Replicating Anomalies

I blogged a few weeks ago on "the file drawer problem".  In that vein, check out the interesting new paper below. I like their term "p-hacking". 

Random thought 1:  
Note that reverse p-hacking can also occur, when an author wants low p-values.  In the study below, for example, the deck could be stacked with all sorts of dubious/spurious "anomaly variables" that no one ever took seriously.  Then of course a very large number would wind up with low p-values.  I am not suggesting that the study below is guilty of this; rather, I simply had never thought about reverse p-hacking before, and this paper led me to think of the possibility, so I'm relaying the thought.

Related random thought 2:  
It would be interesting to compare anomalies published in "top journals" and "non-top journals" to see whether the top journals are more guilty or less guilty of p-hacking.  I can think of competing factors that could tip it either way!

Replicating Anomalies
by Kewei Hou, Chen Xue, Lu Zhang - NBER Working Paper #23394
Abstract:
The anomalies literature is infested with widespread p-hacking.

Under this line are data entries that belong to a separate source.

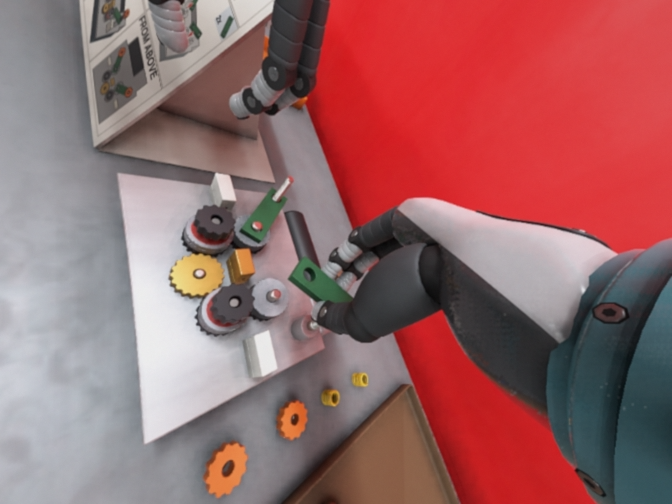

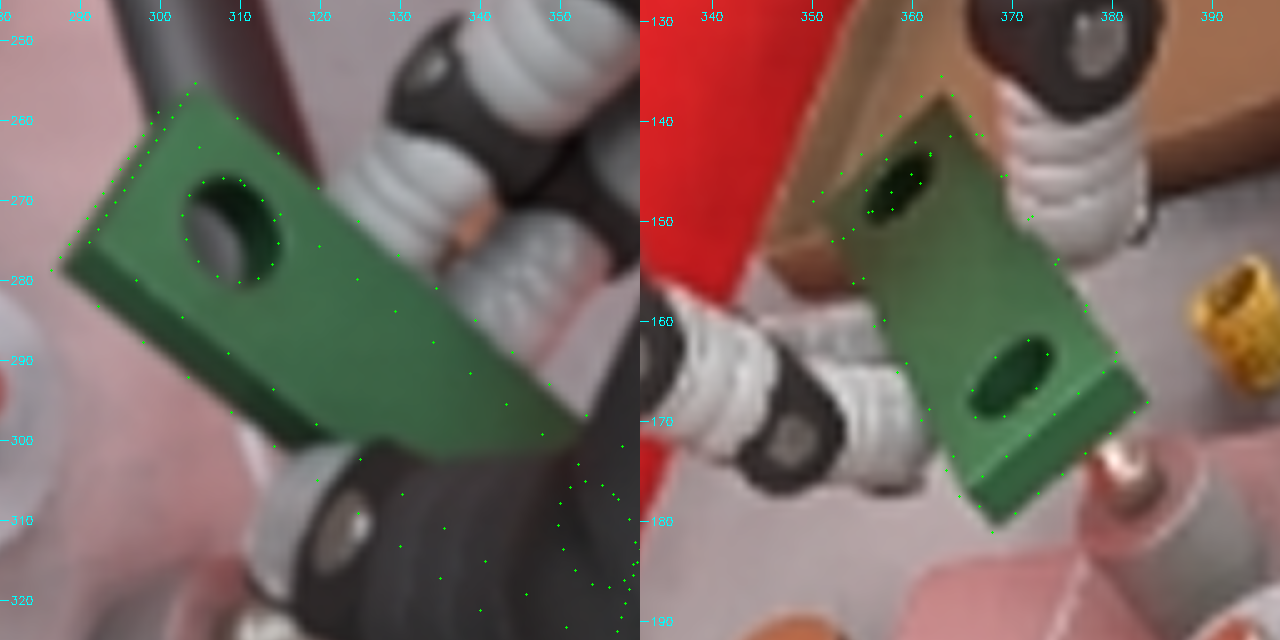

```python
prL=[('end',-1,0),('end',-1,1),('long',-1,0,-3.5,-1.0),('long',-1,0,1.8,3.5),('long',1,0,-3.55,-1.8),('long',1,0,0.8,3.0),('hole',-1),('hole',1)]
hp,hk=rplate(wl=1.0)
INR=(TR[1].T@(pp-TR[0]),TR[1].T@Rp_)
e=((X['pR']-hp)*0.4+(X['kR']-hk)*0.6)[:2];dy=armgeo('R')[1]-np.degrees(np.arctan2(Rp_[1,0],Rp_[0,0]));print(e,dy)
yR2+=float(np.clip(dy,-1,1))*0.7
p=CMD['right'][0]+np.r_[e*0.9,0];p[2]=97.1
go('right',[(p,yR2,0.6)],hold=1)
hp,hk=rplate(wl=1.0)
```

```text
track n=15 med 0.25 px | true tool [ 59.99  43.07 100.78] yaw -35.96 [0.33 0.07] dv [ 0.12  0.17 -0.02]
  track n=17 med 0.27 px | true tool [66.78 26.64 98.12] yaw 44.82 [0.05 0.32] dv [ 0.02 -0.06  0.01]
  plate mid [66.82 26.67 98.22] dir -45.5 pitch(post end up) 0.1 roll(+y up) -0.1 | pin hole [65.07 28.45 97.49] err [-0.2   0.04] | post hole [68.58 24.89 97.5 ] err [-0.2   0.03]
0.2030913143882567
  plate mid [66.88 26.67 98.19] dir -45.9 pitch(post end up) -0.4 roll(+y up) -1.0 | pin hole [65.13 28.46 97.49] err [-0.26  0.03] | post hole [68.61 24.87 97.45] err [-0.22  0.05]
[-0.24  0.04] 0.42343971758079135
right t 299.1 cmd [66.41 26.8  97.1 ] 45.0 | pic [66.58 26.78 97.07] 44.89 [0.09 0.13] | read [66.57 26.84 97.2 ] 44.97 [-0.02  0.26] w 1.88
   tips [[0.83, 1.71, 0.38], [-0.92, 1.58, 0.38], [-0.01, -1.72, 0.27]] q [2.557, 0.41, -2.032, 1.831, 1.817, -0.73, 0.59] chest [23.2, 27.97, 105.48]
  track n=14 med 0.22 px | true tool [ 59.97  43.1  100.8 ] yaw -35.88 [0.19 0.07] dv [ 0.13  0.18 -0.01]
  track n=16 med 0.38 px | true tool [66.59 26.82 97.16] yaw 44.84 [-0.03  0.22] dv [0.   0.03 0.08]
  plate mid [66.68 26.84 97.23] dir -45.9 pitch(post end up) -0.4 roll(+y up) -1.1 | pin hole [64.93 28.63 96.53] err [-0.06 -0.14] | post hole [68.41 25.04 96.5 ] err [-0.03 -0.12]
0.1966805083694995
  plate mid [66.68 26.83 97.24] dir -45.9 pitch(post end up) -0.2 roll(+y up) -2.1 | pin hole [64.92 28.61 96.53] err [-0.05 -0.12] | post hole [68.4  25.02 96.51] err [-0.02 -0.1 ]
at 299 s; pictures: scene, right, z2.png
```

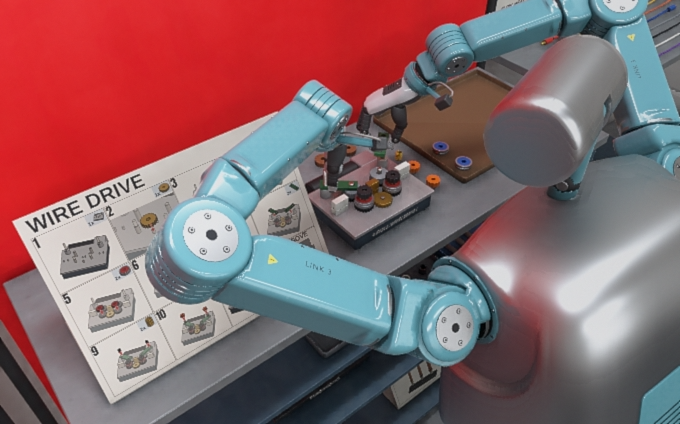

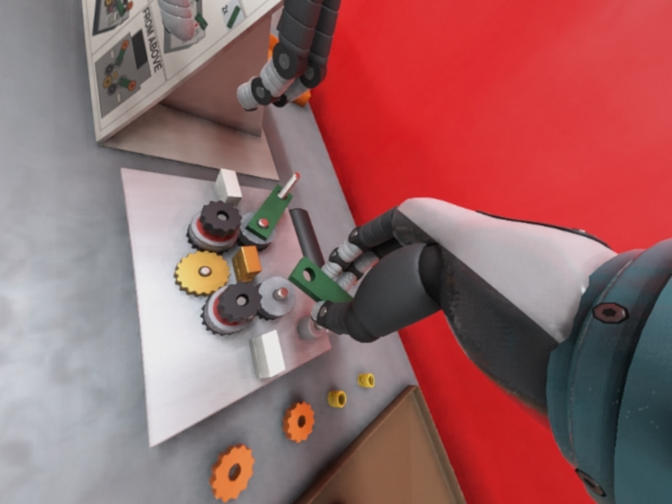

We replicate the entire anomalies literature in finance and accounting by compiling a largest-to-date data library that contains 447 anomaly variables. With microcaps alleviated via New York Stock Exchange breakpoints and value-weighted returns, 286 anomalies (64%) including 95 out of 102 liquidity variables (93%) are insignificant at the conventional 5% level. Imposing the cutoff t-value of three raises the number of insignificance to 380 (85%). Even for the 161 significant anomalies, their magnitudes are often much lower than originally reported. Out of the 161, the q-factor model leaves 115 alphas insignificant (150 with t < 3). In all, capital markets are more efficient than previously recognized.